Several Woodside residents, including a veterinarian, recently formed the Committee for Humane Woodside to advocate for ending the pig scramble, arguing that the chaotic chase causes extreme distress to the animals that are set loose from a trailer, forced into an arena, then are converged upon by a large and noisy group of kids racing to capture them. The committee has circulated a petition, signed by hundreds of people, opposing the event, which we agree is inhumane and barbaric.
If one has any doubt about it, last year's scramble is available on video at tinyurl.com/scram16. Watch it, see how these small animals are harassed — terrorized might not be too strong a word — and listen to their loud squeals and screams as they are captured and carried away by their legs.
In a recent newsletter, the Mounted Patrol's captain challenged the claim that the event is cruel and stressful to the piglets, and asked: "Do (the critics) speak pig?"
Well, no one we know speaks "pig," but there are scientific researchers who focus on what pigs are communicating with their range of sounds; those researchers include animal health, behavior and welfare epidemiology specialist Lisa Collins of the University of Lincoln in England. Dr. Collins has done extensive research on the personalities and emotions of pigs, and according to news reports has determined that the sounds they make "convey a wide range of information such as the emotional, motivational and physiological state of the animal. For example, squeals are produced when pigs feel fear, and may be either alerting others to their situation or offering assurance."
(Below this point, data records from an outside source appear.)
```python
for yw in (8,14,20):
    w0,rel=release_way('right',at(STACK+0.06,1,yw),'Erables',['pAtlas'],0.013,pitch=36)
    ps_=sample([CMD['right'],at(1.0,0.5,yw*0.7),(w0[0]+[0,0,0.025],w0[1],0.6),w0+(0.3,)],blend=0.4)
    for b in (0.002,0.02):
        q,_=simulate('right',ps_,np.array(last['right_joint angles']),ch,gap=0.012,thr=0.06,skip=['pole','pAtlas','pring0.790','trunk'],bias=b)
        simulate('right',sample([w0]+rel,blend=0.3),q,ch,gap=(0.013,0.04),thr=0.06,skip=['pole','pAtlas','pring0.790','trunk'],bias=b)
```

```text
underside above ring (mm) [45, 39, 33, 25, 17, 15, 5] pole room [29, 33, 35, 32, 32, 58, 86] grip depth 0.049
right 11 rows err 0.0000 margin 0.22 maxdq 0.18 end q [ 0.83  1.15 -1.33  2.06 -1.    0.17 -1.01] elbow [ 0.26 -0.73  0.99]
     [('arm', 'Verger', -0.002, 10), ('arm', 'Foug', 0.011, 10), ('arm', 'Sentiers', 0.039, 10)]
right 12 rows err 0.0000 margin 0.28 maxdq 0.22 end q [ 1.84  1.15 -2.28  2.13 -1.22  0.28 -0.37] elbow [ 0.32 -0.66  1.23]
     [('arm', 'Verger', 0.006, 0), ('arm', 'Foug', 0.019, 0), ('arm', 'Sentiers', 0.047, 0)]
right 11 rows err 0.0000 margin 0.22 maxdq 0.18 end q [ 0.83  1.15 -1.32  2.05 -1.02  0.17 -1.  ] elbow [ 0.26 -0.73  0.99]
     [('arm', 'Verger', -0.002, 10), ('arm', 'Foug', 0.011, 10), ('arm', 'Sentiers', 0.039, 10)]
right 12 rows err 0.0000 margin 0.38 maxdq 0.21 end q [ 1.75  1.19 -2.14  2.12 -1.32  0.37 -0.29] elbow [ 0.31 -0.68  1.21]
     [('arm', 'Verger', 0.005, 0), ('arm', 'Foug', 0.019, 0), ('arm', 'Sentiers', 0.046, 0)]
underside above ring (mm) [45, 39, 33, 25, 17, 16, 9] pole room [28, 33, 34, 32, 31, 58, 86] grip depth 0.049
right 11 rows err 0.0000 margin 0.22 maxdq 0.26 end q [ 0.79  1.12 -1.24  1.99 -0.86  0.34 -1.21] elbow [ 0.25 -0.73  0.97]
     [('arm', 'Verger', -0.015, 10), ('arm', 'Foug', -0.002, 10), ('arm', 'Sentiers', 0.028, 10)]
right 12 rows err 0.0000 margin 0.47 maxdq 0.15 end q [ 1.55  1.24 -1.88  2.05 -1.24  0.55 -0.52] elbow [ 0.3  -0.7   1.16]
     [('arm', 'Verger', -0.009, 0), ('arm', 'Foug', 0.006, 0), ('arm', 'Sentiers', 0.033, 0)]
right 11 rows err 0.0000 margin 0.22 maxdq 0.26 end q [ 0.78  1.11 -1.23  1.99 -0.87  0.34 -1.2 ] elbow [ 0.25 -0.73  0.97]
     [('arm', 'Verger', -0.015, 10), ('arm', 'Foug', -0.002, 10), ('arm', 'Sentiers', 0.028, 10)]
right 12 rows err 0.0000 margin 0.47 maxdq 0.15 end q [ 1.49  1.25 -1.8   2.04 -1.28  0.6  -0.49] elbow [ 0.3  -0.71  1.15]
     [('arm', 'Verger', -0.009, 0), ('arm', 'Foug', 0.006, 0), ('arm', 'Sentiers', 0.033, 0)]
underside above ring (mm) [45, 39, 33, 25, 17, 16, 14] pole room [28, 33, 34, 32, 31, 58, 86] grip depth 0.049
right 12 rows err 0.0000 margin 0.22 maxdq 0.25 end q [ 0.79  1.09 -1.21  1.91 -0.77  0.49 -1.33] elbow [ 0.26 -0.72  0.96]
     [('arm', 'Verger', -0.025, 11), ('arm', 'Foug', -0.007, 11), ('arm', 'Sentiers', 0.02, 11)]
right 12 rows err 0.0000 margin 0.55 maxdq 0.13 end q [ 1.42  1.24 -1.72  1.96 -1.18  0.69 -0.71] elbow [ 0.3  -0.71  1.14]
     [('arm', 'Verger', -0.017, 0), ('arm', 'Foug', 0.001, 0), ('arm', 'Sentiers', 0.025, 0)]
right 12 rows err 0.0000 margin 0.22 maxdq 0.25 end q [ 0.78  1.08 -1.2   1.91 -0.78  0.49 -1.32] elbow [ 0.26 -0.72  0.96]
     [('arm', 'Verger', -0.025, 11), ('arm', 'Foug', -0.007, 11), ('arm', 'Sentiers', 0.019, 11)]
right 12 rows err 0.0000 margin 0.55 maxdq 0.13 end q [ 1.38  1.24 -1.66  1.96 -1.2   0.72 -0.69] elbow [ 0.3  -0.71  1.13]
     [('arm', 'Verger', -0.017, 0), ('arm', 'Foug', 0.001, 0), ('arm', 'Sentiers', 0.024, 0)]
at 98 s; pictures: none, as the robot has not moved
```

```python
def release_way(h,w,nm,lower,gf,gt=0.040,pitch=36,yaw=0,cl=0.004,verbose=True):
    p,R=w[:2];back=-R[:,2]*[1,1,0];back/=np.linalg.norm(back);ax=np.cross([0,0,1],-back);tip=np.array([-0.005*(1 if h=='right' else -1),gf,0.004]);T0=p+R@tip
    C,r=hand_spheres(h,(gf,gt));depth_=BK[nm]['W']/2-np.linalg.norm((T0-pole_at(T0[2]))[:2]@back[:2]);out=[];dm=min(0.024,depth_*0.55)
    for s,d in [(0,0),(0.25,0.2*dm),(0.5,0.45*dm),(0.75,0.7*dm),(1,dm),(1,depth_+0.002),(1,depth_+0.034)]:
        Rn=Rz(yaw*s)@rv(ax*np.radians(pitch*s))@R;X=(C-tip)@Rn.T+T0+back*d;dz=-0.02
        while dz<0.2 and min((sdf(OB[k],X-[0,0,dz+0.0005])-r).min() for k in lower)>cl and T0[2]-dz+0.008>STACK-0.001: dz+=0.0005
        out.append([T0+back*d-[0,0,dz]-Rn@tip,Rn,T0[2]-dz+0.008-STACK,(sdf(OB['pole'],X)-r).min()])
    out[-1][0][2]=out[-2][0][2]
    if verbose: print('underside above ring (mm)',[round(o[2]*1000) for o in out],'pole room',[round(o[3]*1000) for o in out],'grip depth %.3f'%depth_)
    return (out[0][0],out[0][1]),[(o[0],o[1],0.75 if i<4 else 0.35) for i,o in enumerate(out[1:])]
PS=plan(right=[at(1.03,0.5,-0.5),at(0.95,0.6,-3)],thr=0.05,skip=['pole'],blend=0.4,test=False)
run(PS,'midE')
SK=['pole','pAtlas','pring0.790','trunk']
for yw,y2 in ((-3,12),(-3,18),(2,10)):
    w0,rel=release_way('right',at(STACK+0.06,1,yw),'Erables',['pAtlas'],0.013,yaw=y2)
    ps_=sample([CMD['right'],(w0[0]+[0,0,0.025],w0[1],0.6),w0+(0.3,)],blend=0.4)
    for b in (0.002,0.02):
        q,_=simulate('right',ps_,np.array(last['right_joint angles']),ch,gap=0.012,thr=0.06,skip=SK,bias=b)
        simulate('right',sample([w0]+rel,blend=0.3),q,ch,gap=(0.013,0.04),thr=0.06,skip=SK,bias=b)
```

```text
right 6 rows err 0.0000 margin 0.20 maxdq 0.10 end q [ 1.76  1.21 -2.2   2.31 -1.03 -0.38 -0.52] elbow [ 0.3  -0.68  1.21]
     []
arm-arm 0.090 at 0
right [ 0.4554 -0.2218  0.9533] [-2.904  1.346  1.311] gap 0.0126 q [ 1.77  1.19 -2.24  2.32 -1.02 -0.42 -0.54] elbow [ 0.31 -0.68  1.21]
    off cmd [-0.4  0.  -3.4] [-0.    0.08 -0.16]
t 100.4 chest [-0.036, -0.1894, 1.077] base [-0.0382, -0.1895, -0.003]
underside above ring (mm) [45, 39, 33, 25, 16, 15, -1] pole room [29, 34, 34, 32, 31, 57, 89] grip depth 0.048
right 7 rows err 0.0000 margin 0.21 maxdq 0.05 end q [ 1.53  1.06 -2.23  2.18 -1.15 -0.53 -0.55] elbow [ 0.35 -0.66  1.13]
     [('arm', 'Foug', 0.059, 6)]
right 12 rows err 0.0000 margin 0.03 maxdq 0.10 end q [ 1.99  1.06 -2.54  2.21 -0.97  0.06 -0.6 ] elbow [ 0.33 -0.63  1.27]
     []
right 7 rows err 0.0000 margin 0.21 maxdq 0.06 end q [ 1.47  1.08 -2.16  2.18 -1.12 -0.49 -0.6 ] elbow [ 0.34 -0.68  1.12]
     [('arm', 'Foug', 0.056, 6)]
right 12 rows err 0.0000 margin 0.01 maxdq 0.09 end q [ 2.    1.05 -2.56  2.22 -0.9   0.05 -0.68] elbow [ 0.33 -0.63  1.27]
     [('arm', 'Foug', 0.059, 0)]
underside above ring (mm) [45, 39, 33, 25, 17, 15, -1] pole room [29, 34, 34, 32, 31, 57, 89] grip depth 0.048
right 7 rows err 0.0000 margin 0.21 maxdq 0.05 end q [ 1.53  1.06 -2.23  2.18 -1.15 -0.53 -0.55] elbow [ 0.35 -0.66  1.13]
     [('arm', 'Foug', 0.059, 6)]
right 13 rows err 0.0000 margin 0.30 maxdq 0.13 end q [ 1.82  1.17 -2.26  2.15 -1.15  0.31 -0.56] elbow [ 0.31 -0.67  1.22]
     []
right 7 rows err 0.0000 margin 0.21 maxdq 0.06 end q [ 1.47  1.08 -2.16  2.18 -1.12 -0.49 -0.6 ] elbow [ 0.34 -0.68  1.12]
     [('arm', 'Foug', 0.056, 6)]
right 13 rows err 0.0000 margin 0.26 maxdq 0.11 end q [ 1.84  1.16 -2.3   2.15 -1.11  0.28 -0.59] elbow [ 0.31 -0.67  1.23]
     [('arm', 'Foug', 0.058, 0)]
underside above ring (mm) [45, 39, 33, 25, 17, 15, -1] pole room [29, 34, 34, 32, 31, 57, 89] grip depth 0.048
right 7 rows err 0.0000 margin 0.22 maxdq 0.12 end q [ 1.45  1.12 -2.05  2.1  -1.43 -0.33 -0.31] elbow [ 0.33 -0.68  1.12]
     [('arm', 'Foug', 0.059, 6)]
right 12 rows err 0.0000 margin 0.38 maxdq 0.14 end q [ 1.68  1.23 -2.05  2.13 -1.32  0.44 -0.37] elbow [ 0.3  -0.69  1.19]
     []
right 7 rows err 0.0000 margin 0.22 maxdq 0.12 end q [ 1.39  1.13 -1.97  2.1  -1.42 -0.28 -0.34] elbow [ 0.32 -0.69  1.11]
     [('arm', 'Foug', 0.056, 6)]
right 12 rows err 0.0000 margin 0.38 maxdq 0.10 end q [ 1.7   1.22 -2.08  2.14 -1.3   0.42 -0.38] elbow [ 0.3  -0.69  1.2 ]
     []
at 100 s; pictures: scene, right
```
Patrol Captain Victor Aenlle also asserts in the newsletter that the effort to end the pig scramble "is an attack on an American tradition and western culture." The argument that this event reflects Western cultural values rings hollow to those of us who grew up on farms where such treatment of animals would never be considered acceptable — even of those animals ultimately destined for the dinner table.
But it appears the Mounted Patrol has dug in its heels, compelling the committee and others concerned about this annual event to seek other means to end it.
One appeal that must be made is to parents: What are children learning when told it's acceptable to treat another living creature cruelly, as long as they have fun doing so? Pediatric psychiatrist Sujatha Ramakrishna is right on the mark in her letter to the Woodside Town Council, which reads in part: "If (children) are taught that tackling and dragging a squealing pig is 'fun,' they won't understand why pulling a yelping puppy's tail and pummeling a crying boy in gym class are not also 'fun.'"
In the face of the Mounted Patrol's resistance, the committee is appealing to the Town Council, and the council will discuss the matter at a future meeting, probably on March 28, according to Town Manager Kevin Bryant. Although Mr. Bryant has publicly stated that the town could ban the practice, last week he told the Almanac that the legality of a ban isn't clear-cut, and more research must be done.
But first, council members will be asked if they are interested in pursuing a ban, and if the answer is no, the town will drop the question of whether a ban would be legal, and the decision on whether to continue this cruel and harmful event will remain with the Mounted Patrol.
Mahatma Gandhi famously said: "I hold that the more helpless a creature, the more entitled it is to protection by man from the cruelty of man." We hope members of the Town Council take these words to heart and fully explore the town's options in ending the pig scramble. And if the law permits a ban, enact that ban before July 4.